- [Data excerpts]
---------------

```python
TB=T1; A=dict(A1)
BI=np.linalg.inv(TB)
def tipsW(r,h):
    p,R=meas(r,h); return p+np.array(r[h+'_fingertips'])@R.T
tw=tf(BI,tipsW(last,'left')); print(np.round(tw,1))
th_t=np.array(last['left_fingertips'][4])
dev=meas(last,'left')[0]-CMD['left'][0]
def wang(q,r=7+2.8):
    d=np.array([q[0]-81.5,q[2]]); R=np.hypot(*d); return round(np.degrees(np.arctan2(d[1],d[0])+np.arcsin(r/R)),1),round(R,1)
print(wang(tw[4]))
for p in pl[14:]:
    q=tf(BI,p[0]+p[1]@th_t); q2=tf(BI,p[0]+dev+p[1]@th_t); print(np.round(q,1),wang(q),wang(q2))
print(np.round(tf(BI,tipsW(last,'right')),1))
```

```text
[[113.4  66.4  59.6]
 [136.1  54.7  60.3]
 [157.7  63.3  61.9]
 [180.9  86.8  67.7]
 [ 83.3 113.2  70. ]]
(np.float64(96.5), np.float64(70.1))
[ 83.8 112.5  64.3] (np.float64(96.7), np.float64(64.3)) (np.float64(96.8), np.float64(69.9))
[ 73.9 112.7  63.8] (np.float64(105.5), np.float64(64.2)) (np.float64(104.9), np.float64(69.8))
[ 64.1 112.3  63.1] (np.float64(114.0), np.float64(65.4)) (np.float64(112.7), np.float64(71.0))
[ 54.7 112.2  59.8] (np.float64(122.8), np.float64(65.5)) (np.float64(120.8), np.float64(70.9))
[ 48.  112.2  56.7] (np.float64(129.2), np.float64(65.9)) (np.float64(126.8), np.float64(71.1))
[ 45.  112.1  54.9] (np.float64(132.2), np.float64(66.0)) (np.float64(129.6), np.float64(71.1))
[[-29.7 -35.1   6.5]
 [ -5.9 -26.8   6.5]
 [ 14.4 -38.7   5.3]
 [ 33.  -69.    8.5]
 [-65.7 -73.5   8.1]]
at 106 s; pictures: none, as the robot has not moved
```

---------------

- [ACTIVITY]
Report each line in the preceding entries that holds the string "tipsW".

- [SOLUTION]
def tipsW(r,h):
tw=tf(BI,tipsW(last,'left')); print(np.round(tw,1))
print(np.round(tf(BI,tipsW(last,'right')),1))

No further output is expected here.